Конан отпустил поэта, доводы последнего показались ему убедительными.
— Как ты об этом догадался? — спросил варвар.
— Я же поэт. Ходил из деревни в деревню, расспрашивал стариков. Вот из всего и получилась такая картина, — не без гордости ответил Бахман.
— Хорошо, — задумчиво произнес Конан. — Главное — Гив смертен. Убить его, и конец обману.
— Не просто убить, надо у него еще ключ забрать и запереть вход в подземелье Тахамтура.
— Какой еще ключ? — нахмурился варвар.
— Откуда мне знать? Но, говорят, что Гив проглатывает его и носит в своем брюхе.
— А как он выглядит, этот ваш Гив?
— Рассказывают, он похож на громадного отвратительного паука, и повадки у него такие же. Никто не видел его из ныне живущих — боятся люди. Да потерпи до завтра, сам поглядишь.
— Порой твои шутки перестают меня забавлять, — Конан щелкнул поэта по лбу, отчего бедняга даже присел. — Я хочу видеть место жертвоприношений.
— Чего проще, — заохал поэт, потирая ушибленный лоб. — На южной окраине города стоят развалины древнего храма. Из деревни туда лишь одна дорога, не заблудишься.
Дорогу Конан нашел без труда. Старый, мощеный известняковыми плитами тракт шел вдоль восточного склона долины, змеясь среди садов и виноградников. Видно было, что эта дорога не в чести у селян: плиты растрескались и выкрошились местами, острые грани дыбились в разные стороны, и дорога напоминала застывший в камне бурный поток реки, низвергнутый с гор. Трава пробивалась на стыках, довершая печальную картину разрушения. Сады одичали, а буйные виноградные лозы из последних сил цеплялись за скалистые склоны, откуда потоками теплых вод уже давно вымылась вся земля, с таким упорством и трудом принесенная туда крестьянами.

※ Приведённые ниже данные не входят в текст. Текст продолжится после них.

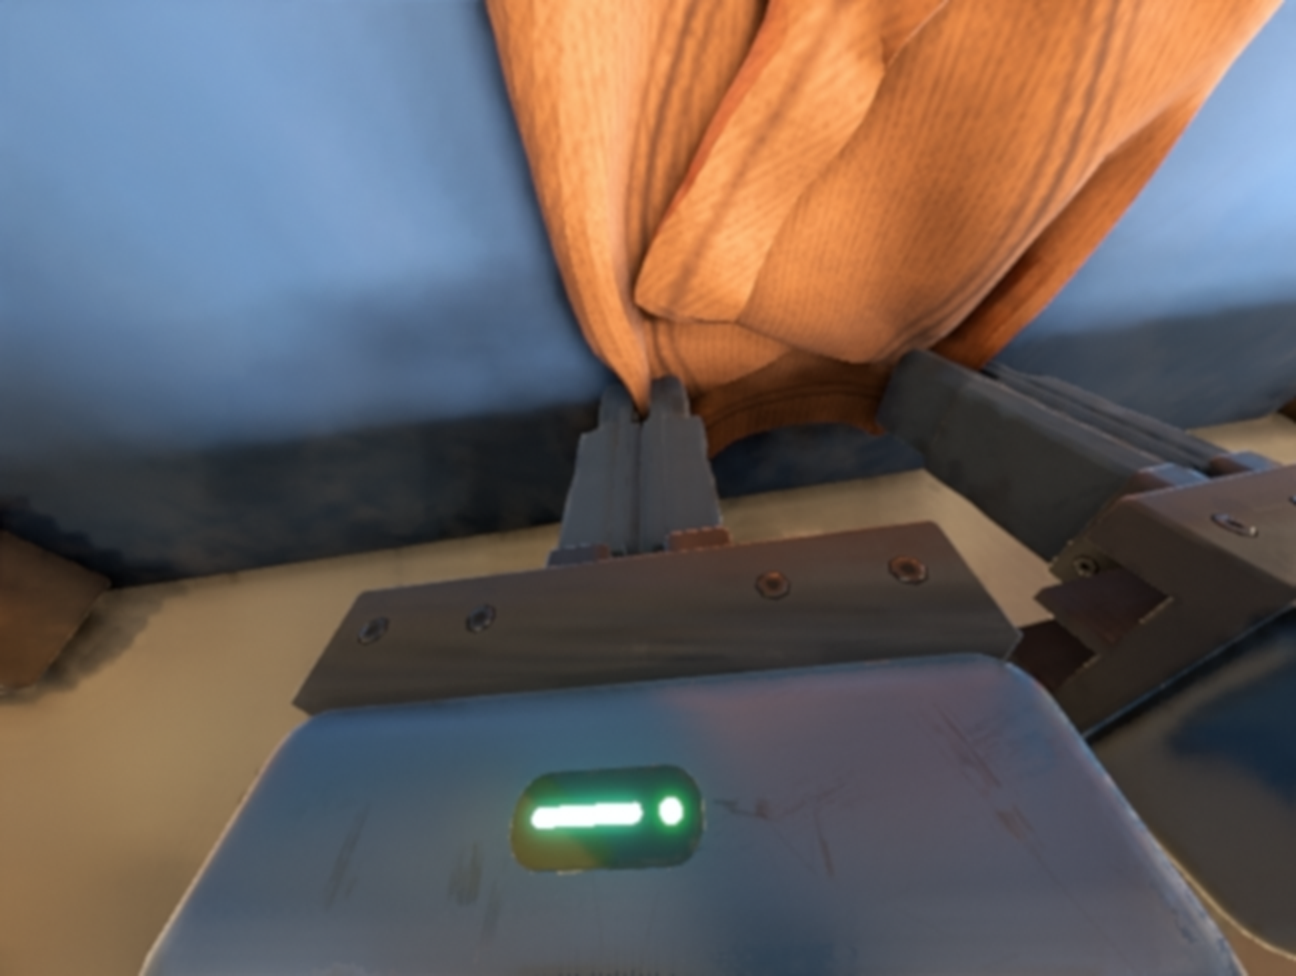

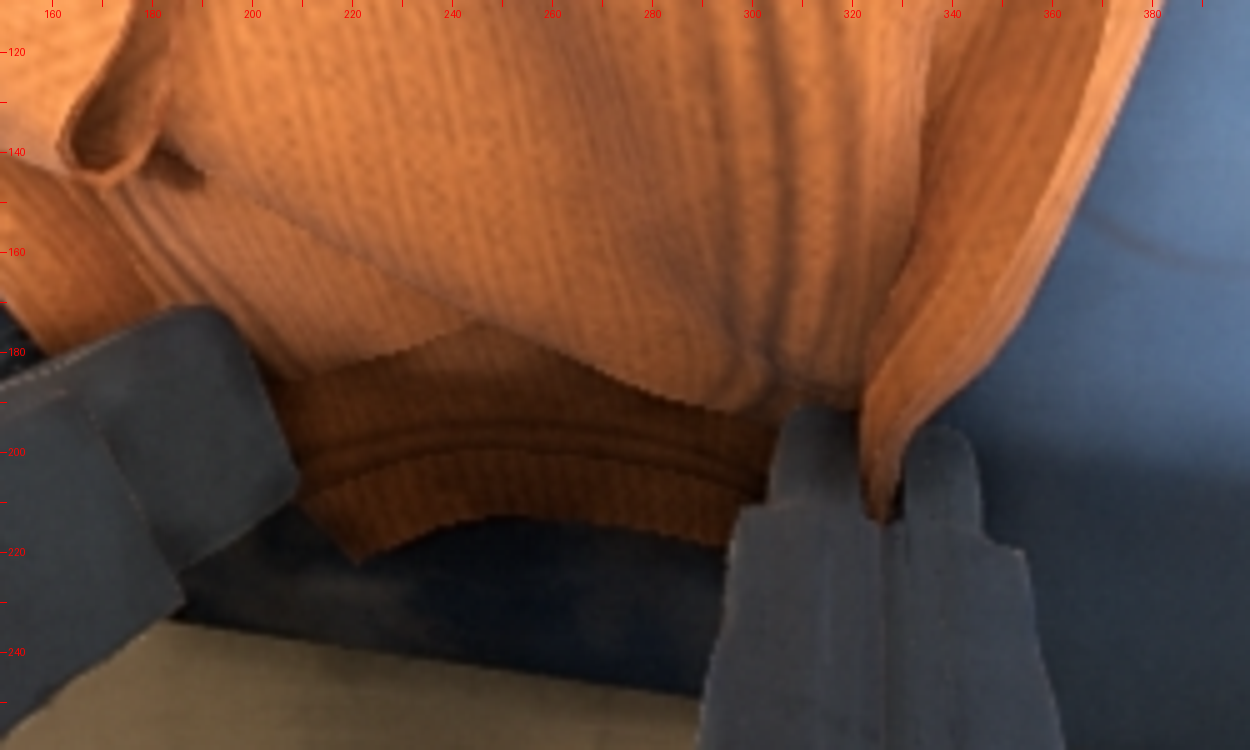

Конан прыгал с камня на камень, с грустью смотрел по сторонам и задумчиво покусывал губу. Дорога нырнула в ложбину, и киммериец увидел развалины Хаджира. Невысокая крепостная стена превратилась в каменный вал, за которым еще угадывались правильные линии улиц, с фундаментами домов вдоль узких тротуаров. Улицы вели к заваленным каменной крошкой и мусором площадям, напоминающим высохшие озера, — а ведь когда-то здесь шумели базары и громкие голоса зазывал собирали у богатых прилавков сотни покупателей и зевак. Резвящийся ветер озорно гонял по улицам клубящиеся вихри кирпичной пыли и пожухлой листвы, которые, словно призраки, носились по улицам мертвого города.
Немногим лучше городских окраин сохранилась центральная часть Хаджира с дворцом правителя и особняками знати.